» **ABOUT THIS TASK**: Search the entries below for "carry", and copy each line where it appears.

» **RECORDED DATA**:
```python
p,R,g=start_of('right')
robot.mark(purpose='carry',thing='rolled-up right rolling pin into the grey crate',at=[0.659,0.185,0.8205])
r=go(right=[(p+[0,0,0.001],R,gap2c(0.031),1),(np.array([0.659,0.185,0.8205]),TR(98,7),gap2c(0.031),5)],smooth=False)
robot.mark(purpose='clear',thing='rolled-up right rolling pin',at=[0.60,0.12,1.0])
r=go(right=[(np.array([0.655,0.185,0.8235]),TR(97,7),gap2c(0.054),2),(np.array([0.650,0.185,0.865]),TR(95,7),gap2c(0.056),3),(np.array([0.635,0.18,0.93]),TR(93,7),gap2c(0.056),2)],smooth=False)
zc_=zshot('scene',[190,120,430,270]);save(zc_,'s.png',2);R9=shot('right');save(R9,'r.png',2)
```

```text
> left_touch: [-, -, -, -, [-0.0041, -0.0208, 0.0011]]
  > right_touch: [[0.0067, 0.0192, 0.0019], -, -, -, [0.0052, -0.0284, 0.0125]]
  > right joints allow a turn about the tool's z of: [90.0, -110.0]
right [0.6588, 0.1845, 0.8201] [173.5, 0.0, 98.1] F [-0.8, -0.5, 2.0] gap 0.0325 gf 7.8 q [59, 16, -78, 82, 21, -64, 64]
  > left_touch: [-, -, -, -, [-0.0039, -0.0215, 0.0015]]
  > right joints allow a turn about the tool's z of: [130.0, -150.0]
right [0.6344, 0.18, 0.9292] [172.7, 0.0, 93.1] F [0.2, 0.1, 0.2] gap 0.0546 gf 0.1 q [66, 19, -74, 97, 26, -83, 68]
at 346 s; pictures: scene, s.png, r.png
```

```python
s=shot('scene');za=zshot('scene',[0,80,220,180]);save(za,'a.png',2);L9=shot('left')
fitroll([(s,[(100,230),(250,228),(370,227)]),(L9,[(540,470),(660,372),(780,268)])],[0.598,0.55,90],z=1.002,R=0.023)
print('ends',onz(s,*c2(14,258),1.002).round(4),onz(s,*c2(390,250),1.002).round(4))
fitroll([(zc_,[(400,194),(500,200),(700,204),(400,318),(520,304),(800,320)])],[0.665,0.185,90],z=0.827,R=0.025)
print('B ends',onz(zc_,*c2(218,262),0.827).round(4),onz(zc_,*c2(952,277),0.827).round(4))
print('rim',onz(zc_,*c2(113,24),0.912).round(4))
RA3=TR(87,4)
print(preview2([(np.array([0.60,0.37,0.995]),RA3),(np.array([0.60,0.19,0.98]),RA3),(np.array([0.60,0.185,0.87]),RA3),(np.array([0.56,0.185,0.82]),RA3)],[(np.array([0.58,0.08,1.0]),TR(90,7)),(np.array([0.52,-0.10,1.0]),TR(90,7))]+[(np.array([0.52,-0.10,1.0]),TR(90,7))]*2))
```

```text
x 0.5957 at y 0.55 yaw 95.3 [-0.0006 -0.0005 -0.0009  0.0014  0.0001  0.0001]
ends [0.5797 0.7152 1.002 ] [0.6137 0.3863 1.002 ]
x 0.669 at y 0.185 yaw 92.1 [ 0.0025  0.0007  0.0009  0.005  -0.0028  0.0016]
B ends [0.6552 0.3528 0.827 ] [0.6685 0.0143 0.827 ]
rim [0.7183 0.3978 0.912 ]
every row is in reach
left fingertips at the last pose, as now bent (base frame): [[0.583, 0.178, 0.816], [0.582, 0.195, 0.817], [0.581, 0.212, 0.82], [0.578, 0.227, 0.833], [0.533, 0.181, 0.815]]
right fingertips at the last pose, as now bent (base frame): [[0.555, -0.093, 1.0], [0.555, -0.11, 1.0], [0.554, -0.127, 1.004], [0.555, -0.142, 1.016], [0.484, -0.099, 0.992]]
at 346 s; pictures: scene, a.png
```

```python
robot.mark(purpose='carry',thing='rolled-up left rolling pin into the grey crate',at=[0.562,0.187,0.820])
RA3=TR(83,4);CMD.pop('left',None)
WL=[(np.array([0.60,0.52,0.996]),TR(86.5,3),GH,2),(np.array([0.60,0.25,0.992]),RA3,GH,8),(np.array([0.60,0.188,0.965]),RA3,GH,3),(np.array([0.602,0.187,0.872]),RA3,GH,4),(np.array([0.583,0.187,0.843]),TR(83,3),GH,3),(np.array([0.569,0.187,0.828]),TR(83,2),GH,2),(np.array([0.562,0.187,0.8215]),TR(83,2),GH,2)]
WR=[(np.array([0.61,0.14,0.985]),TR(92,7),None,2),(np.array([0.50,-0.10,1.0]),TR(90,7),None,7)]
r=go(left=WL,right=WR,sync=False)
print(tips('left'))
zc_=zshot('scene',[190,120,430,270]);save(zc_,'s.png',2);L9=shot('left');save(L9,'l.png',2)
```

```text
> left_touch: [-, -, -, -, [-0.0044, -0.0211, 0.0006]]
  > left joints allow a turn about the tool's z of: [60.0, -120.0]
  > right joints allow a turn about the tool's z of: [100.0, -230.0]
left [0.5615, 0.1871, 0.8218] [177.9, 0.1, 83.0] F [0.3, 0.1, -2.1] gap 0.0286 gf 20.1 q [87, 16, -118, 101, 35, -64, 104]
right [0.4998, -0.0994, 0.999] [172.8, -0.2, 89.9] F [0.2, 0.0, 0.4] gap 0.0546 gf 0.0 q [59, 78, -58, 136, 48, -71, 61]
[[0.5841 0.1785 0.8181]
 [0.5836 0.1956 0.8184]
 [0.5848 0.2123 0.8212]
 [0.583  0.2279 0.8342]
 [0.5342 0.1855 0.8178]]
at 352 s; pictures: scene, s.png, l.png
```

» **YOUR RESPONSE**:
robot.mark(purpose='carry',thing='rolled-up right rolling pin into the grey crate',at=[0.659,0.185,0.8205])
robot.mark(purpose='carry',thing='rolled-up left rolling pin into the grey crate',at=[0.562,0.187,0.820])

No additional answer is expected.